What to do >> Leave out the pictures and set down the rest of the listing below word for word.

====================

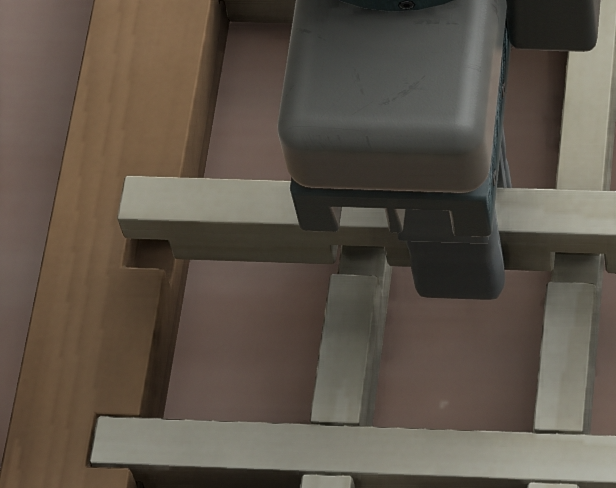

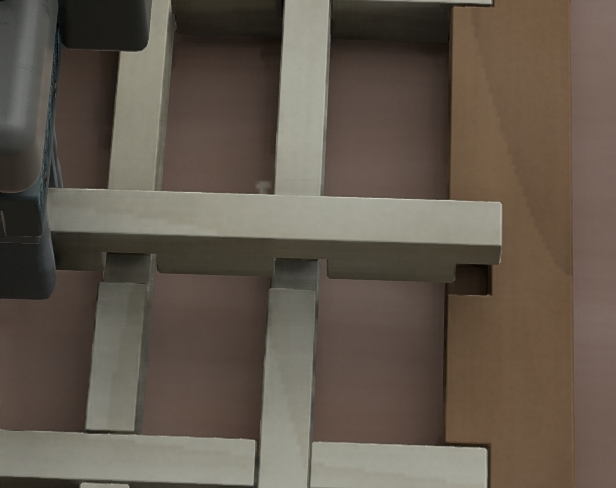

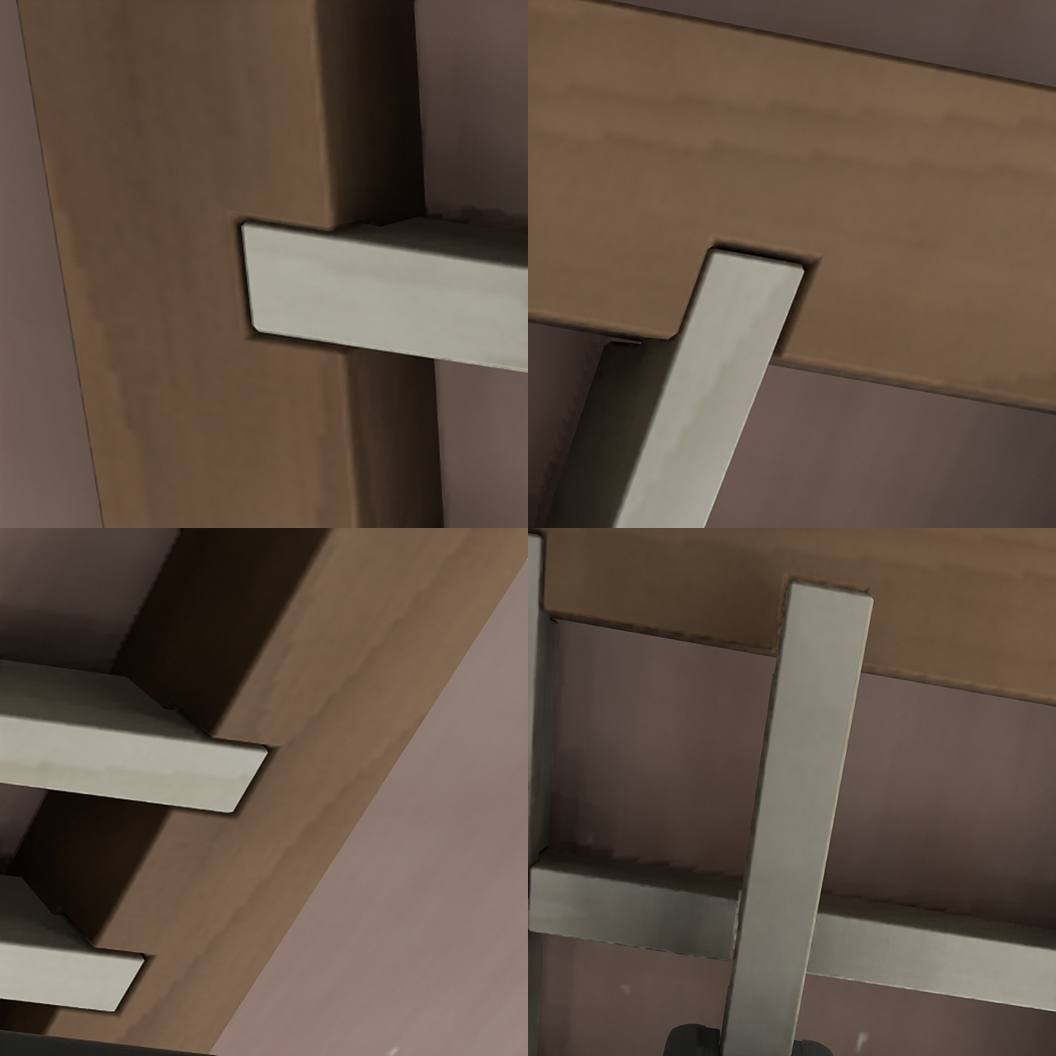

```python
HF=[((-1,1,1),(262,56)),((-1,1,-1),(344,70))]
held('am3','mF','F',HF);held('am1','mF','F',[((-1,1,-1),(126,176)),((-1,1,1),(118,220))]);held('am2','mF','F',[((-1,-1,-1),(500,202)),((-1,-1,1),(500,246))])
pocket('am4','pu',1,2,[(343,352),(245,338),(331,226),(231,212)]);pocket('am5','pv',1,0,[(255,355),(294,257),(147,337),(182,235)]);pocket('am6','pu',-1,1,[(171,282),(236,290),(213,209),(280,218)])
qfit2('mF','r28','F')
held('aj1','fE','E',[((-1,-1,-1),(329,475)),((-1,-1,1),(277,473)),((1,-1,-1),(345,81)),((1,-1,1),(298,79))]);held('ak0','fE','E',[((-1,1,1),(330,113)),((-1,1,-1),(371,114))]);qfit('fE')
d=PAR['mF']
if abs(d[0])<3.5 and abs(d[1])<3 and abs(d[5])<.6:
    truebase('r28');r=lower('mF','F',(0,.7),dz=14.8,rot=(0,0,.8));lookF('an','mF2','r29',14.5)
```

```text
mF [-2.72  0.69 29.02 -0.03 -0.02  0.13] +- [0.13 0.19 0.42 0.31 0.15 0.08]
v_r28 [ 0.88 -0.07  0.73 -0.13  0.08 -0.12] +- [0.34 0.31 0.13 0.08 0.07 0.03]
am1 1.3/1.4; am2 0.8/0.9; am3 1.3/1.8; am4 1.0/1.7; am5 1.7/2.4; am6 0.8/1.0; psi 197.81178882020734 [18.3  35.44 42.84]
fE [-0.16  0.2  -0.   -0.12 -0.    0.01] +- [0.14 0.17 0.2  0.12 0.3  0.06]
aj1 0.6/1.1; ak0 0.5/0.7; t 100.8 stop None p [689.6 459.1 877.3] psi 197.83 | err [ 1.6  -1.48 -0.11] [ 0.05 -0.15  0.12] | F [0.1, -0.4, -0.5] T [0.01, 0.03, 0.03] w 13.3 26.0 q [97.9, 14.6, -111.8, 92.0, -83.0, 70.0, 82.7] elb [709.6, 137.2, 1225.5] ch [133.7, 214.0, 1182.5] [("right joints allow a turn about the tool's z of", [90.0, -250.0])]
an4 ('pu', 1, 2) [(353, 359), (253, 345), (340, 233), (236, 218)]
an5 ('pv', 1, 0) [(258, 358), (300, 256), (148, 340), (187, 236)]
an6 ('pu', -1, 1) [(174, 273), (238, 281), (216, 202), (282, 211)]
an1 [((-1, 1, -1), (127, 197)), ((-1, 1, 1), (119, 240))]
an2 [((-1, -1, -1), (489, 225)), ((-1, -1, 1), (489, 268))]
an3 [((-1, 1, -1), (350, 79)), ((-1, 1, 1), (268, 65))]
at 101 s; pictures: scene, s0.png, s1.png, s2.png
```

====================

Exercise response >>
```python
HF=[((-1,1,1),(262,56)),((-1,1,-1),(344,70))]
held('am3','mF','F',HF);held('am1','mF','F',[((-1,1,-1),(126,176)),((-1,1,1),(118,220))]);held('am2','mF','F',[((-1,-1,-1),(500,202)),((-1,-1,1),(500,246))])
pocket('am4','pu',1,2,[(343,352),(245,338),(331,226),(231,212)]);pocket('am5','pv',1,0,[(255,355),(294,257),(147,337),(182,235)]);pocket('am6','pu',-1,1,[(171,282),(236,290),(213,209),(280,218)])
qfit2('mF','r28','F')
held('aj1','fE','E',[((-1,-1,-1),(329,475)),((-1,-1,1),(277,473)),((1,-1,-1),(345,81)),((1,-1,1),(298,79))]);held('ak0','fE','E',[((-1,1,1),(330,113)),((-1,1,-1),(371,114))]);qfit('fE')
d=PAR['mF']
if abs(d[0])<3.5 and abs(d[1])<3 and abs(d[5])<.6:
    truebase('r28');r=lower('mF','F',(0,.7),dz=14.8,rot=(0,0,.8));lookF('an','mF2','r29',14.5)
```

```text
mF [-2.72  0.69 29.02 -0.03 -0.02  0.13] +- [0.13 0.19 0.42 0.31 0.15 0.08]
v_r28 [ 0.88 -0.07  0.73 -0.13  0.08 -0.12] +- [0.34 0.31 0.13 0.08 0.07 0.03]
am1 1.3/1.4; am2 0.8/0.9; am3 1.3/1.8; am4 1.0/1.7; am5 1.7/2.4; am6 0.8/1.0; psi 197.81178882020734 [18.3  35.44 42.84]
fE [-0.16  0.2  -0.   -0.12 -0.    0.01] +- [0.14 0.17 0.2  0.12 0.3  0.06]
aj1 0.6/1.1; ak0 0.5/0.7; t 100.8 stop None p [689.6 459.1 877.3] psi 197.83 | err [ 1.6  -1.48 -0.11] [ 0.05 -0.15  0.12] | F [0.1, -0.4, -0.5] T [0.01, 0.03, 0.03] w 13.3 26.0 q [97.9, 14.6, -111.8, 92.0, -83.0, 70.0, 82.7] elb [709.6, 137.2, 1225.5] ch [133.7, 214.0, 1182.5] [("right joints allow a turn about the tool's z of", [90.0, -250.0])]
an4 ('pu', 1, 2) [(353, 359), (253, 345), (340, 233), (236, 218)]
an5 ('pv', 1, 0) [(258, 358), (300, 256), (148, 340), (187, 236)]
an6 ('pu', -1, 1) [(174, 273), (238, 281), (216, 202), (282, 211)]
an1 [((-1, 1, -1), (127, 197)), ((-1, 1, 1), (119, 240))]
an2 [((-1, -1, -1), (489, 225)), ((-1, -1, 1), (489, 268))]
an3 [((-1, 1, -1), (350, 79)), ((-1, 1, 1), (268, 65))]
at 101 s; pictures: scene, s0.png, s1.png, s2.png
```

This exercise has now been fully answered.